GUATEMALA CITY – Thousands of Guatemalans took to the streets on Thursday to protest, starting fires and blocking roads across the Central American country, to demand the resignation of President Alejandro Giammattei after the dismissal of a notorious anti- prosecutor. corruption.
The protests have gathered momentum since Guatemala’s Attorney General Maria Porras last week removed anti-corruption fighter Juan Francisco Sandoval as head of the Office of the Special Prosecutor Against Impunity (FECI), a decision which was condemned by Washington.
Sandoval, who fled Guatemala last weekend, said he was fired after the attorney general prevented him from trying to investigate corruption cases linked to Giammattei. The president denied being involved in corruption.
In an interview with a local TV station last weekend, Porras said she always acted transparently. “(Sandoval) exercised selective justice as he tried to prosecute people of opposing ideology,” she said.
In Guatemala City, a crowd of thousands marched from the Presidential Palace to the Attorney General’s office with signs saying “Giammattei, resign”.
Protesters set tires on fire and spray paint at police officers deployed to protect government buildings.
“Today we are in front of the presidential palace but a president does not live here: a traitor does,” said Samuel Pérez, an opposition deputy who joined the demonstrators.
At 5 p.m. local time, the number of protesters began to decline, as the remaining protesters camped peacefully outside the National Palace of Culture, an imposing museum building that also houses some of the president’s offices.
The protests in Guatemala City were part of a nationwide strike called by indigenous leaders, social groups and student organizations to demand the resignation of Giammattei and Porras.

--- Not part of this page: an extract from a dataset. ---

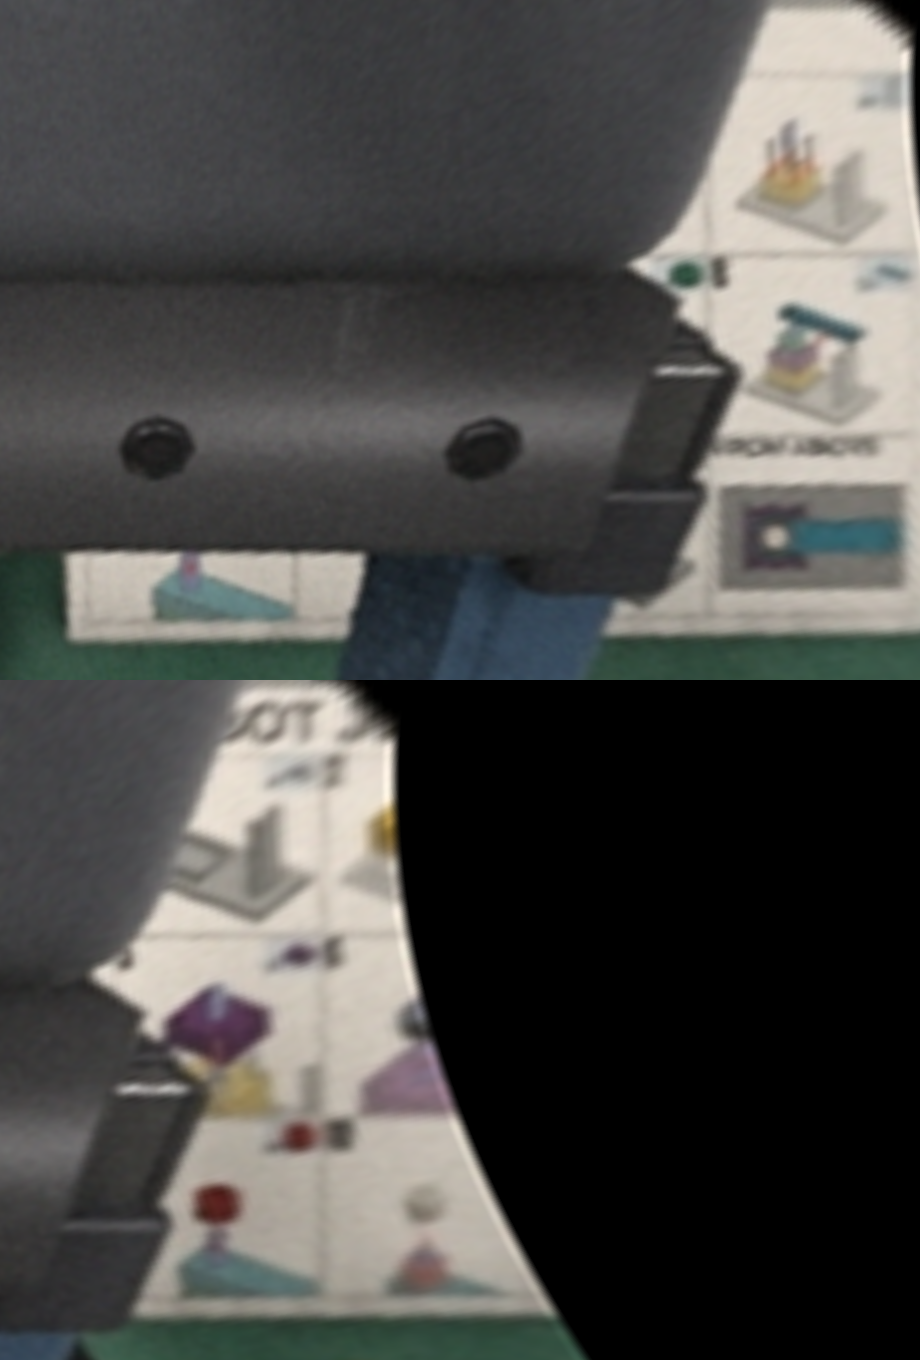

The latest protests highlight growing internal frustrations in Guatemala over corruption and the dismantling of judicial independence. In 2015, waves of such anti-corruption protests led to the downfall of then-president Otto Perez Molina.
On Thursday, across the impoverished nation of 17 million people, protesters blocked traffic at major crossroads and marched with banners calling for the departure of the president, elected two years ago.

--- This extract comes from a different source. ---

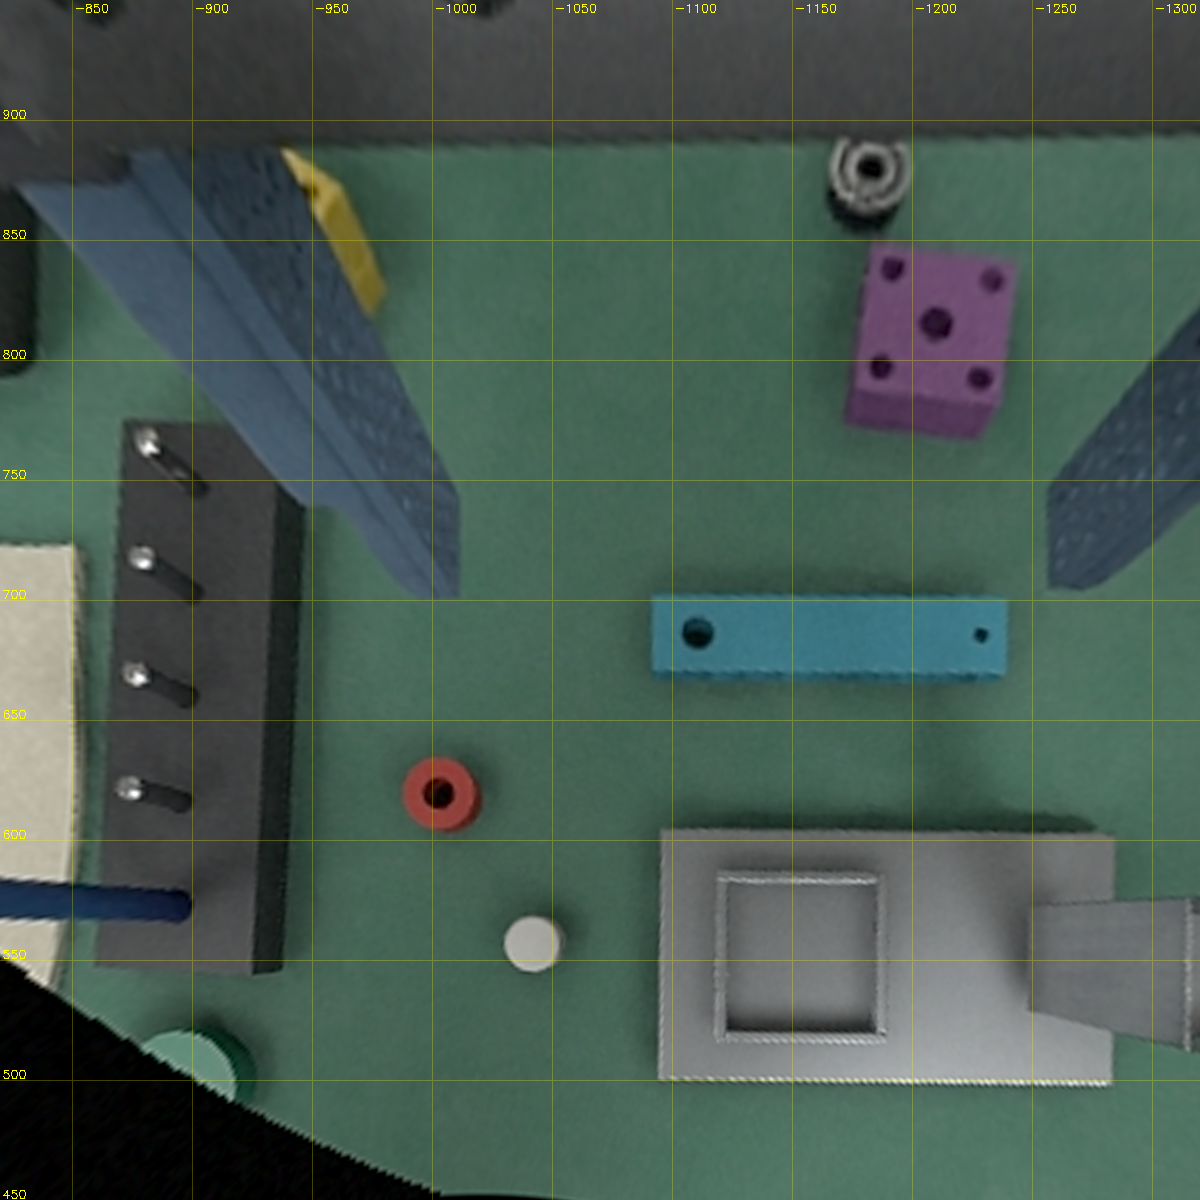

“We are here to tell the president that we do not recognize him as president because he no longer represents the interests of our country,” said Martín Toc, an indigenous leader from Totonicapán, in western Guatemala.
Since his leak, Sandoval has told various media outlets that the president was linked to an incident last year where 122 million quetzals, equivalent to more than $ 15 million, were found crammed into suitcases at the house of a former Minister of Infrastructure.
Sandoval also said he was investigating how unidentified Russian businessmen allegedly delivered bags of money to the president during a meeting at his home, an event, he said, which was somehow linked to the Sputnik V coronavirus vaccine.
Giammattei this week strongly denied all the claims and added that the allegations involving the businessmen were “false comments bordering on slander and defamation.”
United States suspends cooperation
The United States, which strongly condemned Sandoval’s sacking, said on Tuesday it was suspending some cooperation with Guatemala’s attorney general as it tried to pressure Central American governments to end the impunity. Read more
The administration of US President Joe Biden has made the fight against corruption a central part of its strategy towards the region, as it aims to address the root causes of illegal migration to the United States, which has increased this year.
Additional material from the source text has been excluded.